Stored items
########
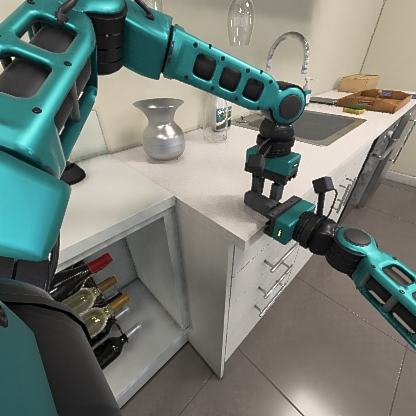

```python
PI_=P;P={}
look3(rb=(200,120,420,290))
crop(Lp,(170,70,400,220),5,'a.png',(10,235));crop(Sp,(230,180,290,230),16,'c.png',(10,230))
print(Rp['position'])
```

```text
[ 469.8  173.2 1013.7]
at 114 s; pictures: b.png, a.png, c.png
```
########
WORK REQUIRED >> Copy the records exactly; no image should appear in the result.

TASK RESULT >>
```python
PI_=P;P={}
look3(rb=(200,120,420,290))
crop(Lp,(170,70,400,220),5,'a.png',(10,235));crop(Sp,(230,180,290,230),16,'c.png',(10,230))
print(Rp['position'])
```

```text
[ 469.8  173.2 1013.7]
at 114 s; pictures: b.png, a.png, c.png
```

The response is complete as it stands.